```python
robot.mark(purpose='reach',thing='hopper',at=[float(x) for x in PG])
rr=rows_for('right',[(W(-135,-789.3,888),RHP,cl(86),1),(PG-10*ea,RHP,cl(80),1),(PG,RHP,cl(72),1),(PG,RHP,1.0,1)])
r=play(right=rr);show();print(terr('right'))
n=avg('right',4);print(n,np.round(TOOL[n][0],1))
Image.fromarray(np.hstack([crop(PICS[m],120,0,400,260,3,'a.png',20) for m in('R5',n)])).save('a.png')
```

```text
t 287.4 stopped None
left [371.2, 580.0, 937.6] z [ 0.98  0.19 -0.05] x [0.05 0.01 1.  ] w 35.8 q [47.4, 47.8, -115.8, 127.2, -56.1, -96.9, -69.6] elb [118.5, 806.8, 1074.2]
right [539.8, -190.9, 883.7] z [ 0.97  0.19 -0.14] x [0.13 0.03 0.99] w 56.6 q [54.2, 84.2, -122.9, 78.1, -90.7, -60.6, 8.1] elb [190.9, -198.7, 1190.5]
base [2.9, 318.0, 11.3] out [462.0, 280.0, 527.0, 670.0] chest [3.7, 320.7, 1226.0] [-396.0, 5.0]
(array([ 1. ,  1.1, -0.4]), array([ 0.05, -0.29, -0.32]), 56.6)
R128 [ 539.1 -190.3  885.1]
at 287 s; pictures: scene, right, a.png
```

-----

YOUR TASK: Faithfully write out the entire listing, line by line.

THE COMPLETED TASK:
```python
robot.mark(purpose='reach',thing='hopper',at=[float(x) for x in PG])
rr=rows_for('right',[(W(-135,-789.3,888),RHP,cl(86),1),(PG-10*ea,RHP,cl(80),1),(PG,RHP,cl(72),1),(PG,RHP,1.0,1)])
r=play(right=rr);show();print(terr('right'))
n=avg('right',4);print(n,np.round(TOOL[n][0],1))
Image.fromarray(np.hstack([crop(PICS[m],120,0,400,260,3,'a.png',20) for m in('R5',n)])).save('a.png')
```

```text
t 287.4 stopped None
left [371.2, 580.0, 937.6] z [ 0.98  0.19 -0.05] x [0.05 0.01 1.  ] w 35.8 q [47.4, 47.8, -115.8, 127.2, -56.1, -96.9, -69.6] elb [118.5, 806.8, 1074.2]
right [539.8, -190.9, 883.7] z [ 0.97  0.19 -0.14] x [0.13 0.03 0.99] w 56.6 q [54.2, 84.2, -122.9, 78.1, -90.7, -60.6, 8.1] elb [190.9, -198.7, 1190.5]
base [2.9, 318.0, 11.3] out [462.0, 280.0, 527.0, 670.0] chest [3.7, 320.7, 1226.0] [-396.0, 5.0]
(array([ 1. ,  1.1, -0.4]), array([ 0.05, -0.29, -0.32]), 56.6)
R128 [ 539.1 -190.3  885.1]
at 287 s; pictures: scene, right, a.png
```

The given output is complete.